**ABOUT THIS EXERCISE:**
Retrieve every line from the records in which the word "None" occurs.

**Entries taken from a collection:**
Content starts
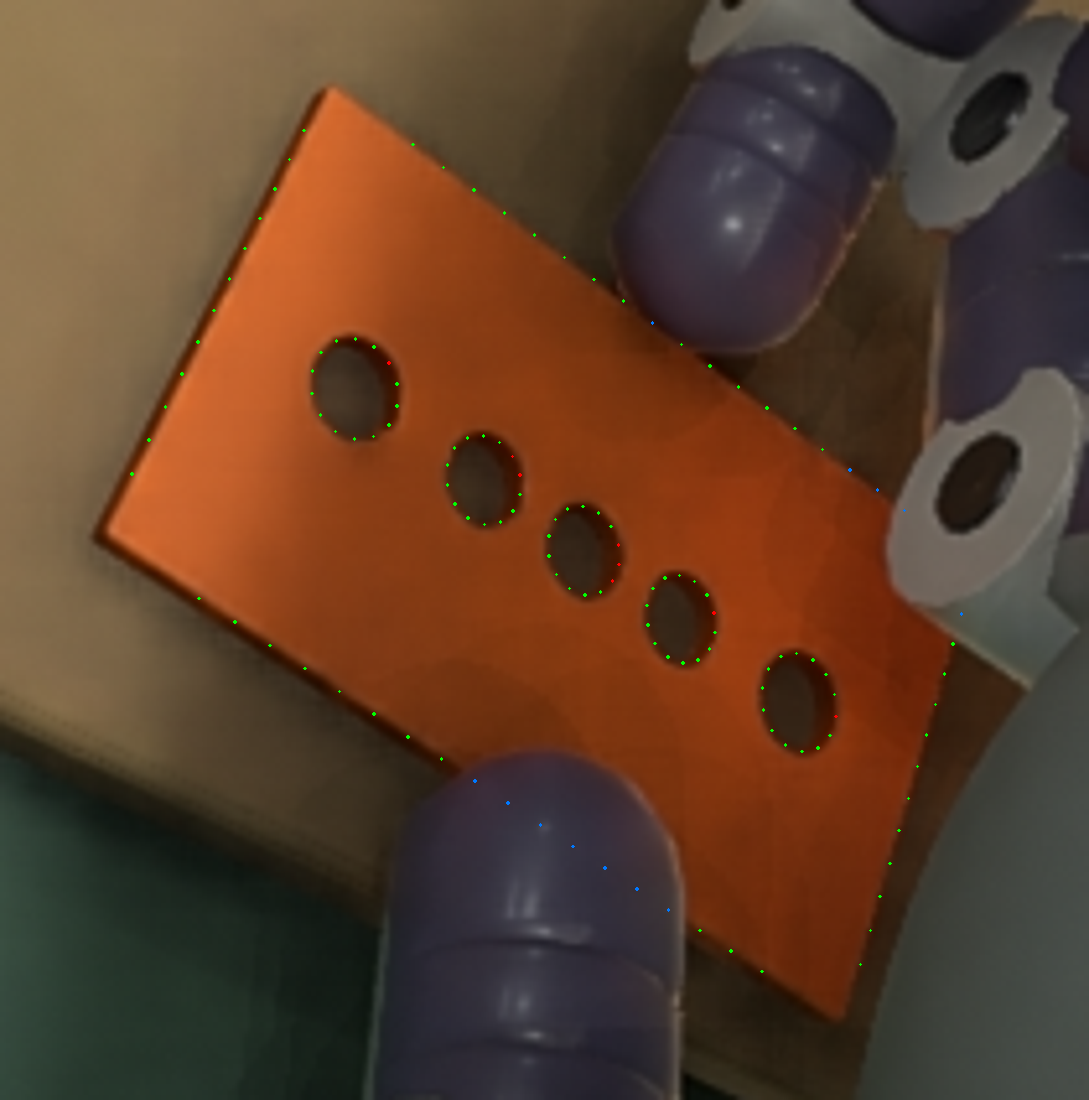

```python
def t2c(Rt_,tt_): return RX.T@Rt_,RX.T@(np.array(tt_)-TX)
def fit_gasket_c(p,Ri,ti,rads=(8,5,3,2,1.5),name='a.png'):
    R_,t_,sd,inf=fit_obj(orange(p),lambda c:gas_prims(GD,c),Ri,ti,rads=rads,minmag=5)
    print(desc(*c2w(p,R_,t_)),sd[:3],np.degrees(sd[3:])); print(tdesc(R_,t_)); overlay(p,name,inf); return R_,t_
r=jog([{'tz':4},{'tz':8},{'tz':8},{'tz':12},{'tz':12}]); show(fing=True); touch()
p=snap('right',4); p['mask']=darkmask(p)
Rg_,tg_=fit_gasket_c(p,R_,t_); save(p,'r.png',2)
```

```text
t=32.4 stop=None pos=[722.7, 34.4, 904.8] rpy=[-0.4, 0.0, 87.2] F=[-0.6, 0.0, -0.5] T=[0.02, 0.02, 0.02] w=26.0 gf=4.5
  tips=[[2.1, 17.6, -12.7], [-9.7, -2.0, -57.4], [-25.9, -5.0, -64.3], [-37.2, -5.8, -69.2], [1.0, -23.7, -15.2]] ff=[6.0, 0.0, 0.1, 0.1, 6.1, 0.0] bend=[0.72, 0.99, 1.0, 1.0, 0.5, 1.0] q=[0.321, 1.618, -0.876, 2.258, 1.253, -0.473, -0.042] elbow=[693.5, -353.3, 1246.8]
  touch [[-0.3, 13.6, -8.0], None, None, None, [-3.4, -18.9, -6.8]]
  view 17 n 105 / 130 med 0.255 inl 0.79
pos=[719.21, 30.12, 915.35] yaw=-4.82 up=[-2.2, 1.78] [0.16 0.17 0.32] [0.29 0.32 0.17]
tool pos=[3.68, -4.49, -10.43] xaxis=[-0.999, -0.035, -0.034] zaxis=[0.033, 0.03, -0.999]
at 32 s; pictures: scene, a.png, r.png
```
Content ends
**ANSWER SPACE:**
t=32.4 stop=None pos=[722.7, 34.4, 904.8] rpy=[-0.4, 0.0, 87.2] F=[-0.6, 0.0, -0.5] T=[0.02, 0.02, 0.02] w=26.0 gf=4.5
  touch [[-0.3, 13.6, -8.0], None, None, None, [-3.4, -18.9, -6.8]]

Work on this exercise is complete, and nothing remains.